Raj: Marketing mix modeling takes a top-down approach by looking at the high-level effectiveness of media mix on the customer journey, while marketing attribution is bottom-up, focusing on the individual impact of digital media, such as display or video ads. While both of these have a value charted along the customer journey, they’re determined in different ways, which means they don’t quite meet in the middle.
For example, mixed modeling is great for allocation of media, but not very effective in gathering granular performance insights for things like customer behaviors across touchpoints. Attribution modeling, on the other hand, gives you a great granular focus, but it can’t effectively measure offline media, in-store interactions and other kinds of external touchpoints. During my presentation, I’ll show the benefits of both, and how to merge them by using the customer journey as the hinge point, with analytics across both sides.
Best Practices for Effective CX Measurement
CMSWire: What are your top recommendations for organizations that want to take their customer experience measurement to the next level?
Raj: First, change your mindset. Ask yourself: How do we express these metrics in business terms? For example, if you talk about campaign response rates, link them to incremental revenue. Show how cost per lead reduces customer acquisition expenses and lowers costs. Or link customer SAT scores to reduced service costs. That’s what leaders will pay attention to.
Second, don’t focus on past performance. Most marketers report on activity and costs rather than metrics that the business can use to set direction. Rather than reporting on what’s happened for qualified leads and conversion rates, focus on what you can do to make those conversions happen.

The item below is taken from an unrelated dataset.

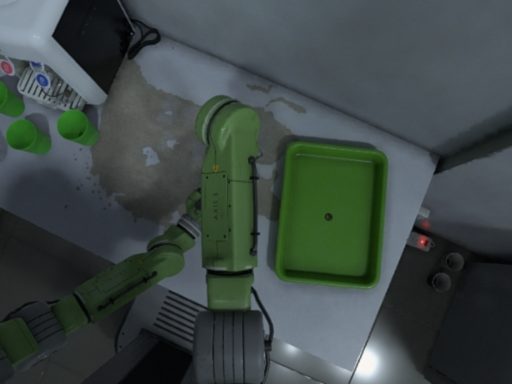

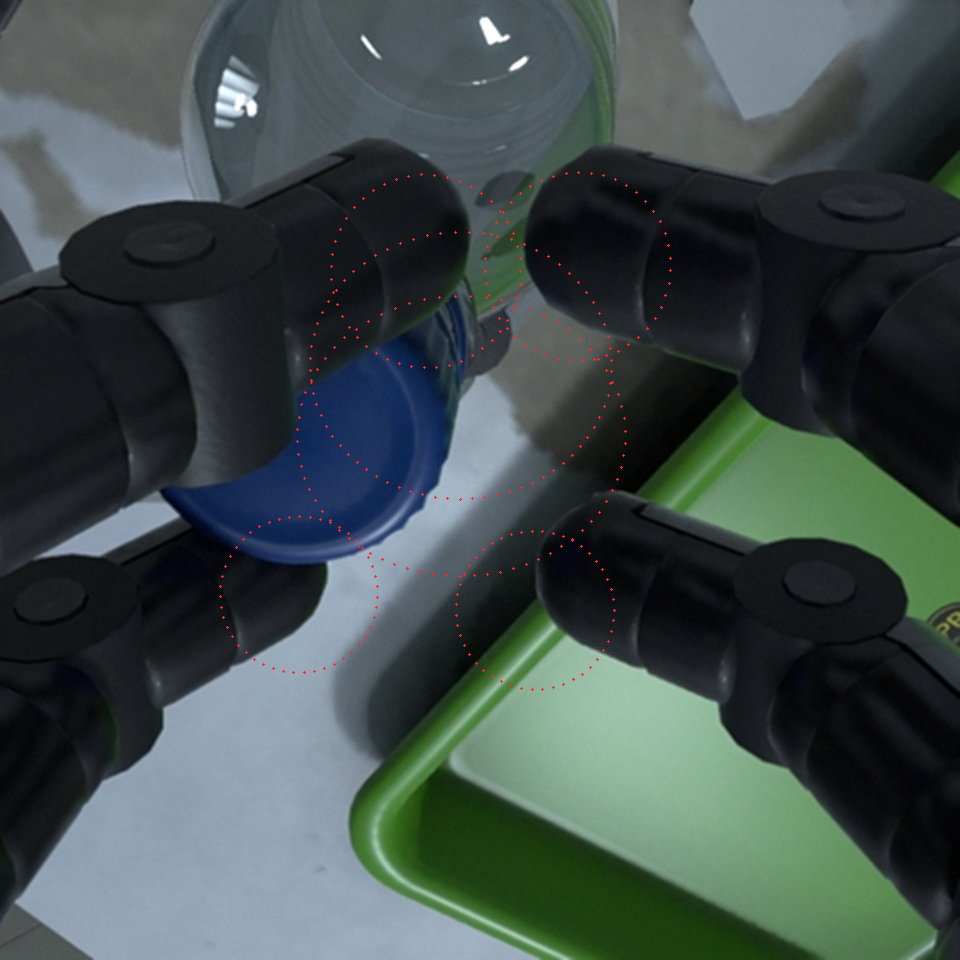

Next, because data is a huge part of the process, worry more about accessing the data than centralizing it. Marketers spend a lot of time trying to consolidate their data. It’s more important that you’re able to access that data so you can get the metrics you need.
Finally, look for ways to keep up with all the new data coming your way and adjust your measurement models accordingly. You can do this by offloading cumbersome data aggregation and calculations to AI or machine learning technologies. That way, you can begin to think holistically about the value you’re providing to your customers and the business.